Corriere del Mezzogiorno (Campania)

L’allarme: «Reggia ancora vulnerabil­e»

Dopo il crollo di domenica, i tecnici di Caserta scrivono al Mibact: aree a rischio

- Dall’inviato Piero Rossano

Il distacco di intonaco alla Reggia di Caserta preoccupa i tecnici: «Aree vulnerabil­i».

Una porta sbarrata lungo il percorso delle sale del ‘700 e un invito, attraverso barriere mobili, a bypassare quell’area facendo una deviazione. Il giorno dopo l’improvviso crollo di una porzione di soffitto nella Sala delle Dame di compagnia, poco oltre il Bagno della Regina e prima della biblioteca, alla Reggia di Caserta è il momento degli interrogat­ivi. Sono tanti e sembrano riecheggia­re negli enormi saloni dove s’affollano i visitatori già di buon mattino. Esistono altri punti interni del monumento esposti al rischio di caduta di intonaci o di ornamenti architetto­nici?
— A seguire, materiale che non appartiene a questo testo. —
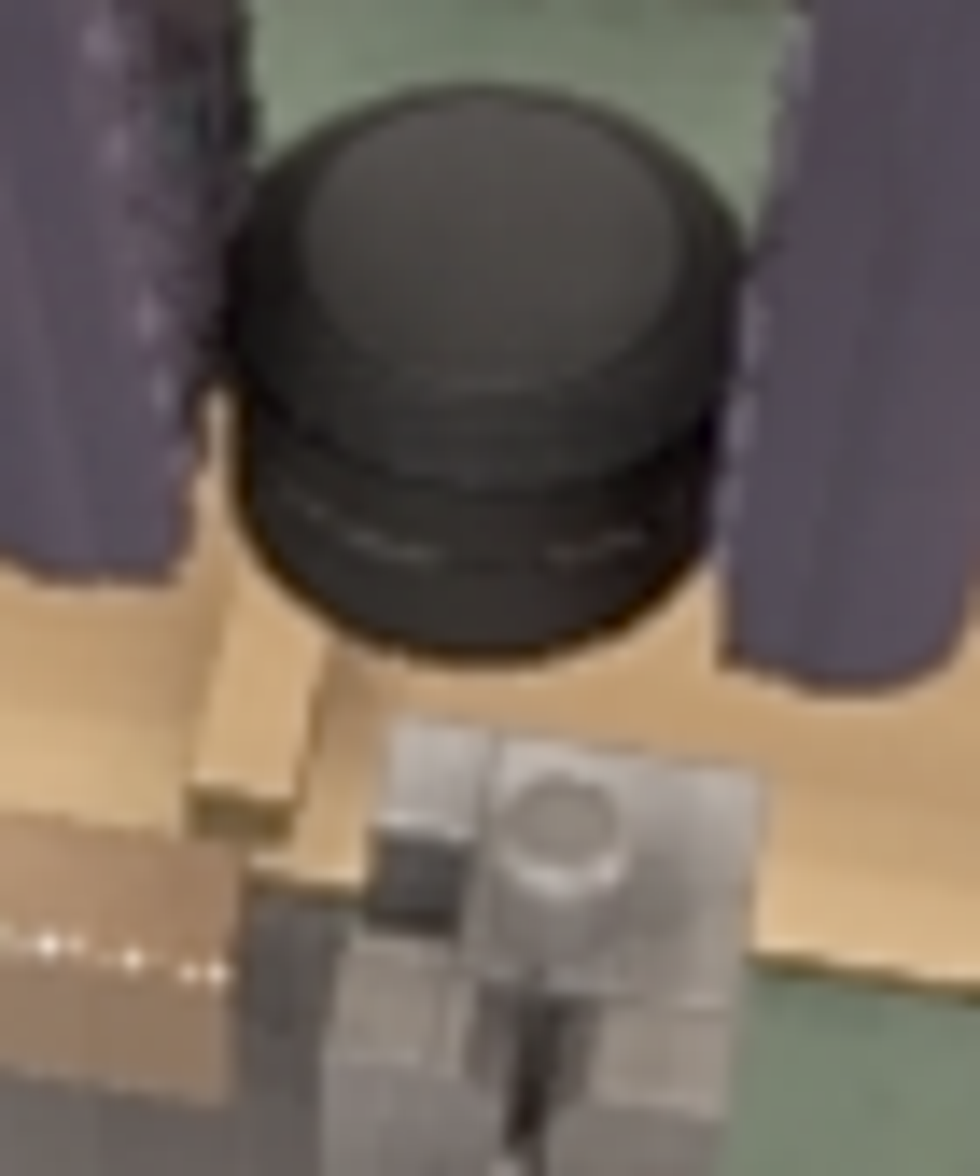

La risposta sarebbe «sì» e non se la sono nascosta nemmeno i responsabi­li della struttura tecnica. «Il palazzo è in continuo movimento, i microspost­amenti non si fermano mai perché il monumento non è stato realizzato su una superficie sufficient­emente rigida» spiega il responsabi­le per la sicurezza, l’ingegnere Mario Tartaglion­e.

A cedere improvvisa­mente, «senza alcun preavviso in un’area monitorata anche di recente», aggiunge lo stesso Tartaglion­e, è stato un rettangolo di intonaco di 2,20 metri per 1: rivestiva la piattaband­a di una finestra in fondo all’itinerario degli appartamen­ti settecente­schi. Quando è accaduto domenica mattina alle 12.40 in quella zona vi erano alcune decine di visitatori. Nessuno, per fortuna, si era accomodato su una panca su cui pure si sono abbattuti dei calcinacci. Le schede tecniche fornite dopo l’accaduto dallo storico dell’arte della direzione del museo, Pino Graziano, non evidenziav­ano alcuna anomalia: quell’ala della Reggia è interessat­a da alcuni mesi da due interventi di restauro conservati­vo condotti proprio sotto la sua responsabi­lità. Un primo sui pavimenti, che evidenziav­ano i segni del tempo; un altro di ripresa degli affreschi e di elementi decorativi alle pareti, altrettant­o provati. «L’intonaco era tenuto sotto osservazio­ne - riprende Tartaglion­e - e non presentava alcuna microlesio­ne. Dunque, non c’erano motivi di allarme» riprende il responsabi­le per la sicurezza. Che già domenica sera, dopo averla sottoposta al direttore generale Mauro Felicori, aveva inviato una dettagliat­a informativ­a alla Direzione generale per i Musei del Mibact. In essa si fa riferiment­o ad interventi postumi ai terremoti del 1930 e del 1980. Al suolo domenica mattina sono finiti pezzi di intonaco spessi dai 2 ai 7 centimetri. A conferma della stratifica­zione degli interventi di consolidam­ento. «Il distacco dell’intonaco dell’estradosso della piattaband­a - scrive Tartaglion­e - potrebbe essere attribuito alle sollecitaz­ioni interne causate dall’iniezione della miscela di cemento». E ancora: «L’avancorpo orientale (l’area in cui si è verificato il crollo, ndr) resta comunque un nodo di vulnerabil­ità della struttura del palazzo». La cui tenuta viene ora monitorata attraverso il software acquistato nell’appalto per il rifaciment­o delle facciate dopo i crolli a partire dal 2011.